Asymptotic representations for characteristics of exit from an interval for stochastic processes with independent increments (Q1972643)

Let \(\xi(t)\), \(t\geq 0\), be a homogeneous process with independent increments, \(\xi(0)=0\), and \(T=T(a,b)= \inf\{t>0: \xi(t)<-1\) or \(\xi(t) >b\}\), \(a\geq 0\), \(b>0\). Let \(\eta(t)\) be the stochastic process with delay at the lower boundary, \(\eta(t)= \xi(t)- a-\min\{- a,\inf_{s\leq t}\xi (s)\}\), and let \(\theta= \inf\{t>0: \eta(t) >b\}\). The asymptotic expansions are presented for \(\mathbb{E} T\), \(\mathbb{E}\theta\), \(\mathbb{P}\{\xi (T)>b+x\}\), and \(\mathbb{P} \{\xi (t)<- a-x\}\), as \(b\to\infty\).

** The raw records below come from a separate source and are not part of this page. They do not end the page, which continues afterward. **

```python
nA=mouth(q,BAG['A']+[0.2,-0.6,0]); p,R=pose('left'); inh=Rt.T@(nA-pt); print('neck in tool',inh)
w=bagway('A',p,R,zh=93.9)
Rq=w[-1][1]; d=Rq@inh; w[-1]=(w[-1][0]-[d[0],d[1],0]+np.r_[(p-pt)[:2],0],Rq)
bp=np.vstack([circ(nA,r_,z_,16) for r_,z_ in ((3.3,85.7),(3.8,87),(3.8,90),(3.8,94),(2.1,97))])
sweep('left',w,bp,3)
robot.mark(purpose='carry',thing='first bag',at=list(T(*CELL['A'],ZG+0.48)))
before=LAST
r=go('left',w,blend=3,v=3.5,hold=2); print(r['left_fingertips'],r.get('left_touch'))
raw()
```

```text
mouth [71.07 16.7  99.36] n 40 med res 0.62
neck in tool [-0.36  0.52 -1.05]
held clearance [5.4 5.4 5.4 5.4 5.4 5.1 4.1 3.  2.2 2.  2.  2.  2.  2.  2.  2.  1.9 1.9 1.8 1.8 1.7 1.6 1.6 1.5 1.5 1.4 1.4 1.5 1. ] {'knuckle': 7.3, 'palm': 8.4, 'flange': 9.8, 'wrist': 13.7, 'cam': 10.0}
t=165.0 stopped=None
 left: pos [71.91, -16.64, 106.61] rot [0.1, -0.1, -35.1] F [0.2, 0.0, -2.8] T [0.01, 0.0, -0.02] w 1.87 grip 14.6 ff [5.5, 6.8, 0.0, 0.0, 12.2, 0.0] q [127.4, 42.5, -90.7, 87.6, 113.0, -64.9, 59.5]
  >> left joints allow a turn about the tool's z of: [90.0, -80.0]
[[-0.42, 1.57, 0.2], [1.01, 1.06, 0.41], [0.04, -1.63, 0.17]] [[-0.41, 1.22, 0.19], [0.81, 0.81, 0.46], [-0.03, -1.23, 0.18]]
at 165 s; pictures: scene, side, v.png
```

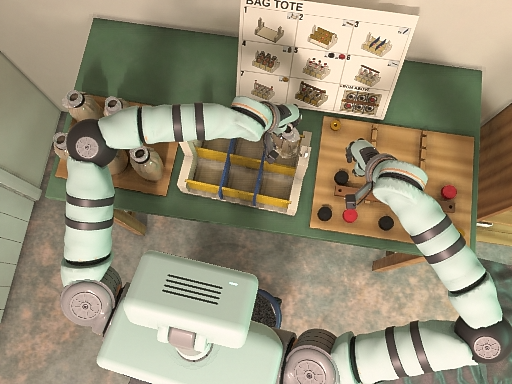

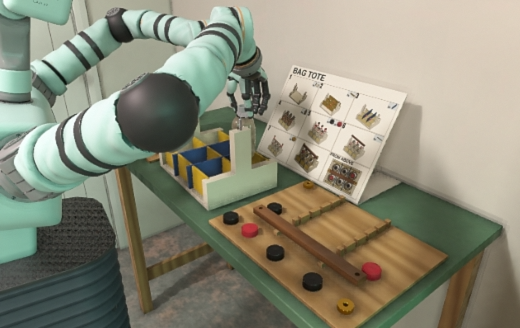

The results are formulated in terms of the factorization components. For related results, see the articles by \textit{V. I. Lotov} [Theory Probab. Appl. 36, No. 1, 165-170 (1991); translation from Teor. Veroyatn. Primen. 36, No. 1, 160-165 (1991; Zbl 0729.60067) and Sib. Math. J. 32, No. 4, 588-591 (1991); translation from Sib. Mat. Zh. 32, No. 4(188), 61-65 (1991; Zbl 0739.60037)].